Corrupción

Los escándalos de corrupción que sacuden al PP desvelan una triste evidencia que habría de obligar a Mariano Rajoy a tomar medidas tajantes y ejemplarizantes para acabar con una práctica muy extendida. No se comprende el silencio del presidente.

En cualquier democracia europea el presidente del Gobierno habría comparecido rápidamente en sede parlamentaria para ofrecer unas precisas explicaciones. La condición mayúscula del escándalo, el daño ocasionado al sistema de partidos y hasta el simple pudor exigían no solo una severa petición de disculpas ante la opinión pública, sino el anuncio de una larga relación de actuaciones para acabar de raíz con una práctica que se ha demostrado en el PP tan extendida como firmemente instalada. El silencio de Rajoy, descontadas unas declaraciones sueltas, alimenta todo tipo de interpretaciones y descubre una triste debilidad para atajar la corrupción.

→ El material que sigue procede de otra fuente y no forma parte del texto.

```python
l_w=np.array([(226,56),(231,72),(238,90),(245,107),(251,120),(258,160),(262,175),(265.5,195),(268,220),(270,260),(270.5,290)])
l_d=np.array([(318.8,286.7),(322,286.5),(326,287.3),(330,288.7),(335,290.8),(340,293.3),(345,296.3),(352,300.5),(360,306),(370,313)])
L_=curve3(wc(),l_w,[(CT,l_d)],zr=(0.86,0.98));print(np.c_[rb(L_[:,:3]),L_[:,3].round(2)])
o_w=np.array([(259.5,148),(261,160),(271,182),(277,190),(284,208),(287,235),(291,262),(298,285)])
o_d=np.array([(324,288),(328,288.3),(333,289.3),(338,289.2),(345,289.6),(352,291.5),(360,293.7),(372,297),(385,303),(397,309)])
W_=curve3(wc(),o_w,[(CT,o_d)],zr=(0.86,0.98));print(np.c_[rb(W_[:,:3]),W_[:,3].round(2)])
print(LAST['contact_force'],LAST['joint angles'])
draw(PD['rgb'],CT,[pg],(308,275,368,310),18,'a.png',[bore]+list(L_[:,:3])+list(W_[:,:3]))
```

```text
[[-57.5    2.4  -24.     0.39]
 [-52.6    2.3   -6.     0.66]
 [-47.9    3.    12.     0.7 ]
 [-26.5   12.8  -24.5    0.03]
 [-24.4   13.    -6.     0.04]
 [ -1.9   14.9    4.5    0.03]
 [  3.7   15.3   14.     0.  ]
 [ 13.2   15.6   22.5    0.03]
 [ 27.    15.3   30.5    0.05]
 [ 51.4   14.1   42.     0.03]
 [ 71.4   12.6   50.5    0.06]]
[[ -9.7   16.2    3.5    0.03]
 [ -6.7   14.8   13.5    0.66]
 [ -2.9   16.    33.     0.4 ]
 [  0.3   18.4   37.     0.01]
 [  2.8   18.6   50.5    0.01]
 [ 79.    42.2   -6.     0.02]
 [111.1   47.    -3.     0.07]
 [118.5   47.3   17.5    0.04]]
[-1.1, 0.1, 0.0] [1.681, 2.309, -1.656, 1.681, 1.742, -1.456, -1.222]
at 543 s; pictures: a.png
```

El presidente, que convive con la suerte y la resistencia personal como dos de sus mejores aliados, ha logrado tomar aire gracias a Podemos. La paradoja describe que la propuesta de moción de censura lanzada el pasado jueves por la formación de Pablo Iglesias, más preocupada por descolocar al PSOE que por acorralar al PP, ha servido para desviar el foco de atención hacia las tensiones internas en las que están inmersos los partidos. Iglesias creyó descubrir una oportunidad mediática para apropiarse de un momento político que, finalmente, solo terminó por satisfacer a los suyos. Con el deseo de Podemos de forzar la situación hacia un interés estrictamente partidista se perdió la oportunidad de que la Cámara mostrase un rechazo global.

La falta de respuesta de Rajoy ante este último caso de corrupción también deja al PSOE en una situación incómoda. Comprometida la gestora socialista con la necesidad de dotar a España de un gobierno, la inexistente asunción de responsabilidades por parte de los populares permite refrescar las ya de por sí siempre activas tensiones internas en el PSOE. Los discursos mantenidos en el ‘no es no’ recuperan vuelo cuando Rajoy piensa en exclusiva en cómo capear el vendaval desde su partido y no repara en una visión global de la política nacional.

Tras el escándalo Bárcenas o la trama Gürtel parecía obligado pensar que el PP habría corregido en algo sus mecanismos internos de control –no se puede ignorar que fue Cristina Cifuentes (ahora enfrascada en la carrera por la sucesión de Rajoy) quien llevó la corrupción en el Canal de Isabel II ante la Fiscalía–, pero la evidencia descubre que en este último caso, ceñido a la etapa de Rajoy y abiertamente conocido desde hace años, no se hizo nada por cortarlo a tiempo.

Tan incomprensibles como el robo a gran escala han sido las filtraciones que se han producido desde el Gobierno, así como la connivencia afectiva demostrada con los delincuentes y todas las presiones ejercidas contra los fiscales anticorrupción. Aquí no cabe excusa alguna. Se puede llegar a pensar benévolamente que desde la cúpula del PP no se tenían las pruebas definitivas para abrir una investigación, una situación harto improbable, pero lo que resulta incomprensible es que el presidente no tome cartas en el asunto referido a la falta de respeto demostrado hacia la investigación y la independencia de los fiscales.

Descubrir cómo el fango de la corrupción emponzoña la vida pública resulta descorazonador, pero advertir esta falta de reacción es, sencillamente, dramático. Puede que el actual equilibrio de fuerzas esté frenando circunstancialmente los grandes movimientos políticos vividos en el pasado –los mismos que activaron la aparición de Podemos y Ciudadanos–, pero convendría que Rajoy reparase en que de lo que se está hablando es de la reputación del sistema democrático.